Si la plupart des ces créations se veulent anonymes, certaines sont signées. Ainsi, l’artiste alors déjà célèbre qu’est Shen Shaoyi conçoit la fameuse icône représentant le Président dominant la foule des gardes rouges du haut de Tian An Men, lors d’un de ces rassemblements où des millions de jeunes venus de tout le pays scandaient jusqu’à l’évanouissement parfois 毛主席万岁 Mao Zhuxi Wan Sui, « Longue vie au Président Mao », le slogan leit-motiv de toute la Révolution culturelle répété comme un mantra.

Mao, dont le bras gauche est orné d’un brassard de garde rouge, qui vient de lui être remis par une jeune activiste nommée Song Binbin, dont il vient de changer le prénom, - elle s’appellera désormais Song Yaowu, Song va-t-en guerre -, Mao lève le bras droit comme pour bénir la foule qui l’acclame.

L’œuvre initiale deviendra très vite un bois gravé. La tête de trois quart du « Grand Dirigeant » sera détourée, pour devenir le « sceau » le plus reproduit.

Sur du papier à en-tête, sur les journaux et les dazibao, sur les brassards, sur les Petits Livres rouges, sur les murs, sur les porcelaines, partout.

Une des super-icônes du culte, avec « Le Président Mao en route vers Anyüan », peint par Liu Chunhua sur ordre de Jiang Qing, avec aussi la photo du président coiffé d’une casquette militaire prise par Edgar Snow en 1936,  toutes trois reproduites à des centaines de millions d’exemplaires (2).

Si une collection se forge par jeu elle se construit aussi, me concernant, avec le regard de l’historien que je suis.

Cette collectionnite galopante a provoqué plusieurs « rebonds ». 

Le premier prend la forme de l’exposition MAO, à la Maison de la Chine, à l’occasion du centenaire de la naissance de celui-ci, fin 1993. Une seconde, intitulée « Mao y’a pas photo » se concrétisera en 1999, à Paris puis à La Rochelle, au moment du cinquantième anniversaire de la de l’avènement de la République Populaire de Chine, en 1949.

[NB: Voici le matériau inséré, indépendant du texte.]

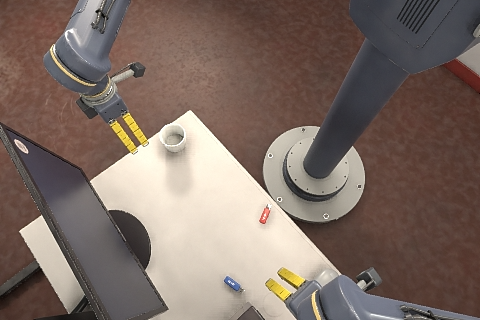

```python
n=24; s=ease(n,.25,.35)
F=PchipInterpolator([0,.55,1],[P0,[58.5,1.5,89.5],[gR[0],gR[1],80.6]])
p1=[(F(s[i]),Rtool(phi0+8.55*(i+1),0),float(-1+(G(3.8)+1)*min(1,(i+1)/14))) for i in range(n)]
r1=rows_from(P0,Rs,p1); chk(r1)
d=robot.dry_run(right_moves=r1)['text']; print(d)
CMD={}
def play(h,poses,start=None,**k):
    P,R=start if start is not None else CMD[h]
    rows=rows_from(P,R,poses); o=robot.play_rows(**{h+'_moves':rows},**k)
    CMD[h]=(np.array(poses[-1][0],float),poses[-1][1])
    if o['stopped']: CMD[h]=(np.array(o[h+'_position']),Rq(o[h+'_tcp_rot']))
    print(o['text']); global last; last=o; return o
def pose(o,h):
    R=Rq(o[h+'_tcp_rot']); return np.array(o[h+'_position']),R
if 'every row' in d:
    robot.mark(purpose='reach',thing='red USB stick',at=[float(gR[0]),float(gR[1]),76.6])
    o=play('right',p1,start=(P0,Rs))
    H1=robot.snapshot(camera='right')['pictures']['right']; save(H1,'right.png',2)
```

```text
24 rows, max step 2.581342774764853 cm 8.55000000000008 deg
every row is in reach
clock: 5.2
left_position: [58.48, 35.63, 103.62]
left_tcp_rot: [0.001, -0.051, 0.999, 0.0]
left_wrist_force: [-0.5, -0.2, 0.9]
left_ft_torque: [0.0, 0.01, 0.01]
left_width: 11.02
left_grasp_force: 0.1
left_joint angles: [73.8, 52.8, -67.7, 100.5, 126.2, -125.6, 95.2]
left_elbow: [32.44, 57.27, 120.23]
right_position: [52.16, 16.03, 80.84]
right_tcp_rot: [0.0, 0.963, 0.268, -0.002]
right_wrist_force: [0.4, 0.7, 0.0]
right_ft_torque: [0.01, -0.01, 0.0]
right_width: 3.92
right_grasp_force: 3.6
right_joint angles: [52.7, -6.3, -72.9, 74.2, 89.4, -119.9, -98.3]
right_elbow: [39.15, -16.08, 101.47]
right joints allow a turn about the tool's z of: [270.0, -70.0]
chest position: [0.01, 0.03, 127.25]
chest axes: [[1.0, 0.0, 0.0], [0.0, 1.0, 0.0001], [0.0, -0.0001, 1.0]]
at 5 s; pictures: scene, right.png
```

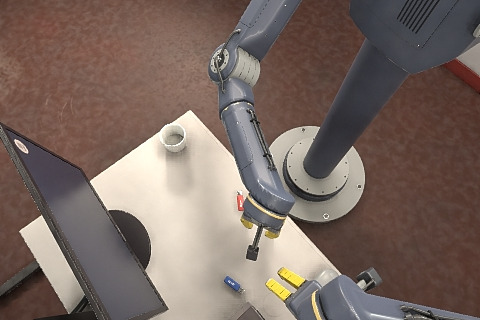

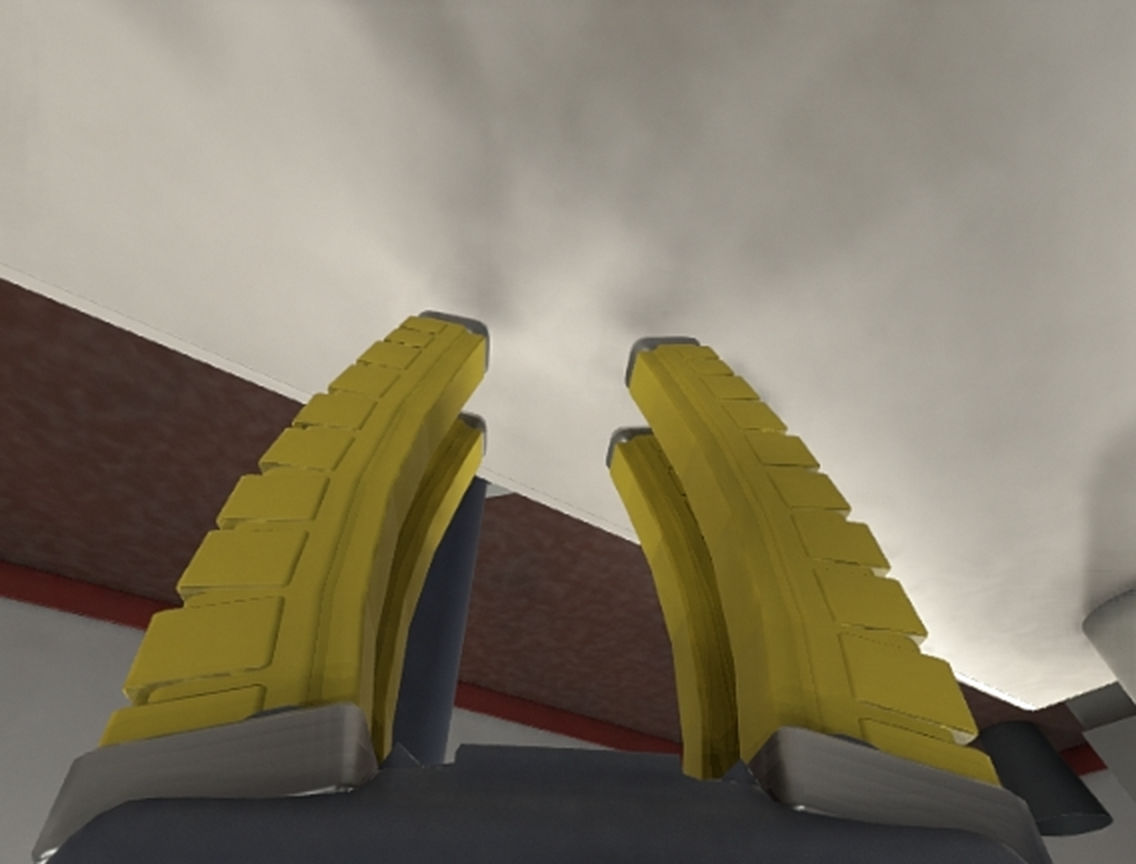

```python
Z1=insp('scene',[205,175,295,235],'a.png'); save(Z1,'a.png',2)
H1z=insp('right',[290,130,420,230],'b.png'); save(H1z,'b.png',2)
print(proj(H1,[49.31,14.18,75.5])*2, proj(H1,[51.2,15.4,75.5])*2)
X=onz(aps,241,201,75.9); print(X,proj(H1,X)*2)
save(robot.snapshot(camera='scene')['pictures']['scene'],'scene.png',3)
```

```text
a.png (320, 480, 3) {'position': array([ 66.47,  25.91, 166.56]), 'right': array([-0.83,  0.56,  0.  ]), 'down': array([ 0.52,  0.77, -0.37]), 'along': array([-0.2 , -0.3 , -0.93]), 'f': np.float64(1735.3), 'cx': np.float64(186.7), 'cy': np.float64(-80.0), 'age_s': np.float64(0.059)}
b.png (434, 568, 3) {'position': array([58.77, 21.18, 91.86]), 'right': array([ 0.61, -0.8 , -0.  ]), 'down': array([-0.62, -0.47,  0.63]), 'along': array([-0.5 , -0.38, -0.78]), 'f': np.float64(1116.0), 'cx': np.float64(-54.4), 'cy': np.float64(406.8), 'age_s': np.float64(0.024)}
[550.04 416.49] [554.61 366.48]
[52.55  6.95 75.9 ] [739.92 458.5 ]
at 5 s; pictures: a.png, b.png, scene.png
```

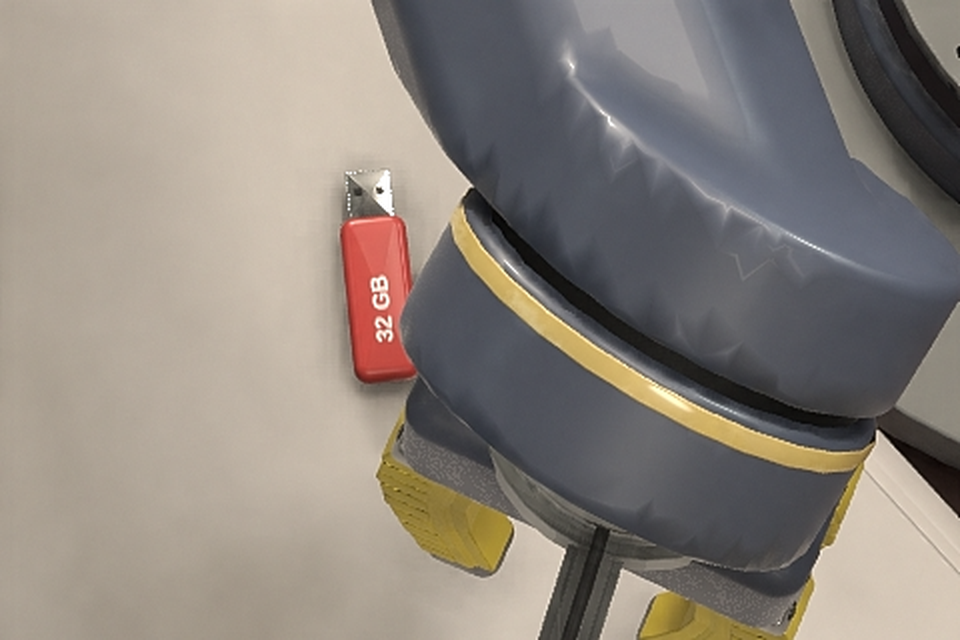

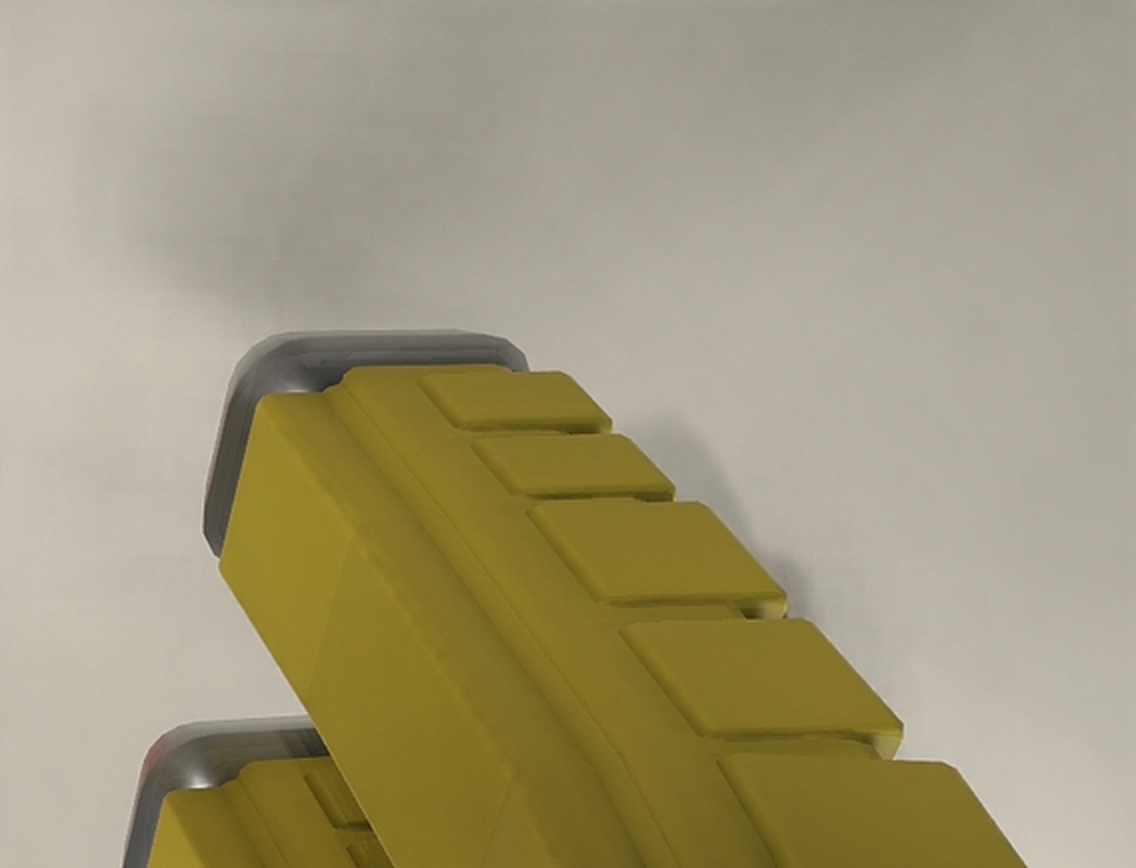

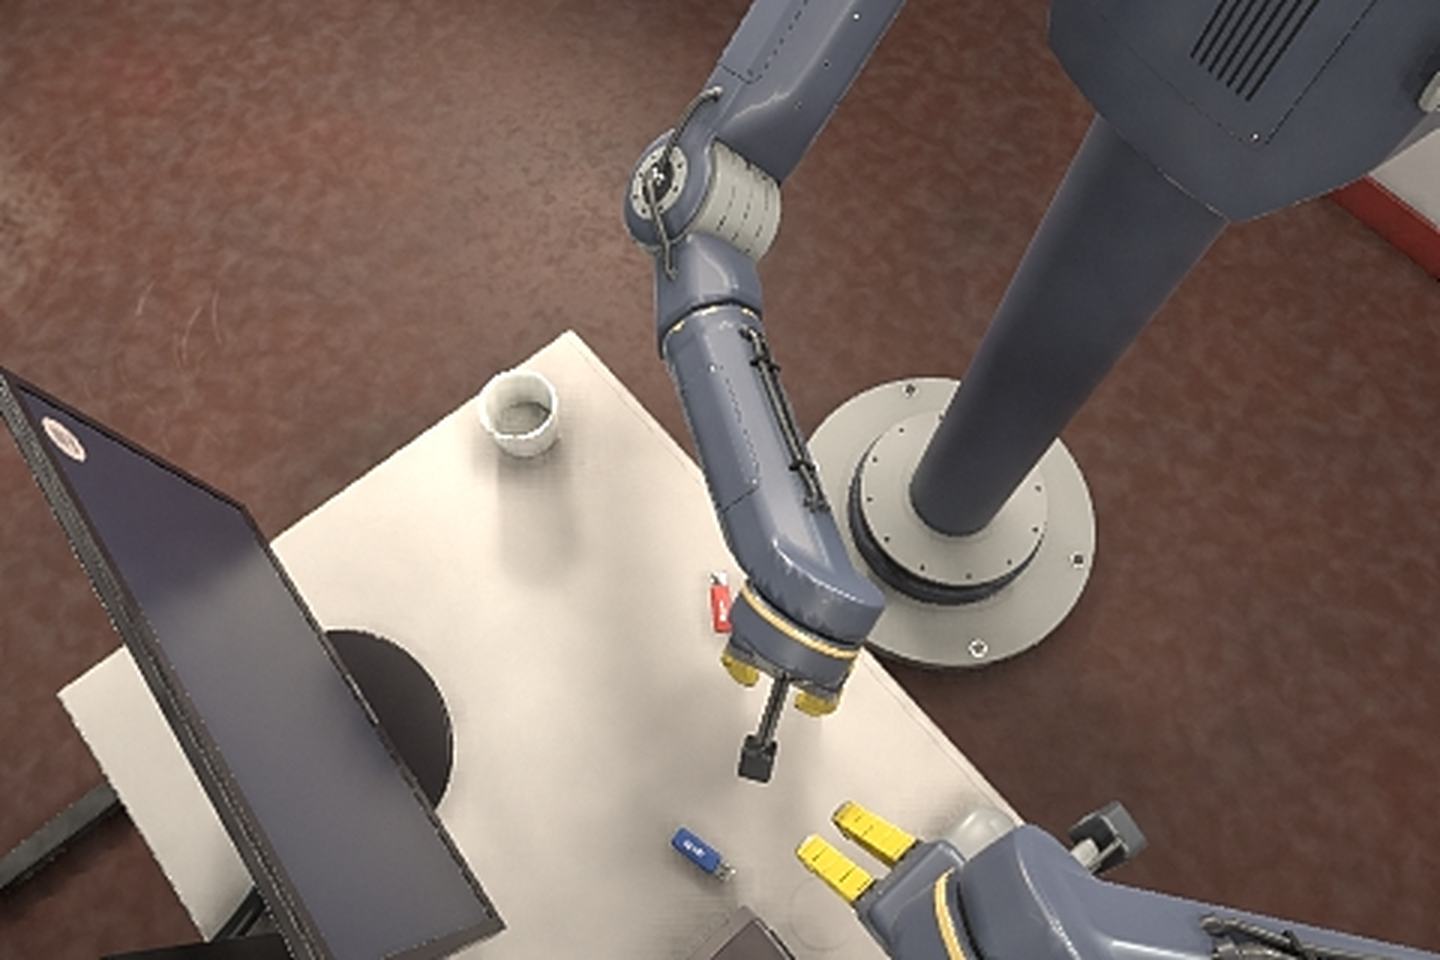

Second rebond : en 2001, les éditions Larousse m’ayant proposé d’écrire un Mao, la vie, la légende, je m’attache à utiliser ma collection pour souligner l’importance de l’iconographie concernant « le culte de la personnalité le plus inouï de l’histoire de l’humanité », m’amusant par exemple à composer une carte de Chine avec plusieurs centaines de médailles à la gloire du « Grand Educateur » ou à montrer certaines icônes emblématiques, photographiées par mon voisin et ami Thierry Girard.

Avec le photographe, peintre et collectionneur qu’est Guy Gallice, nous lançons en 2008 le très ambitieux projet de concevoir un ouvrage intitulé non sans humour Le Mao, porté par l’éditrice Nathalie Démoulin, au Rouergue, la création graphique étant signée Noémie Levain.  L’objectif de notre livre ? Montrer en images et aussi grâce à seize chapitres très concrets, le pourquoi et le comment de ce fameux culte.

Pendant plusieurs semaines, nous allons sillonner la Chine, nous rendre à Pékin, puis au Shandong pour y découvrir un musée privé rassemblant en rase campagne plus de 200.000 pièces, puis à Quanzhou, où Guy travaille sans désemparer pendant trois jours à partir de plusieurs collections privées et dans petit musée perdu de la province du Fujian.

Puis nous visitons le seul musée évoquant la Révolution culturelle à l’époque (3), financé à Shantou par un enfant du pays, le Chinois les plus riche au monde, Li Ka-shing.

Ce lieu désert, réplique en réduction du Temple du Ciel de Pékin, hommage au grand écrivain Ba Jin, qui fut, comme nombre d’autres artistes, littéralement martyrisé à l’époque, met en évidence les pires errements de dix années chaotiques et meurtrières.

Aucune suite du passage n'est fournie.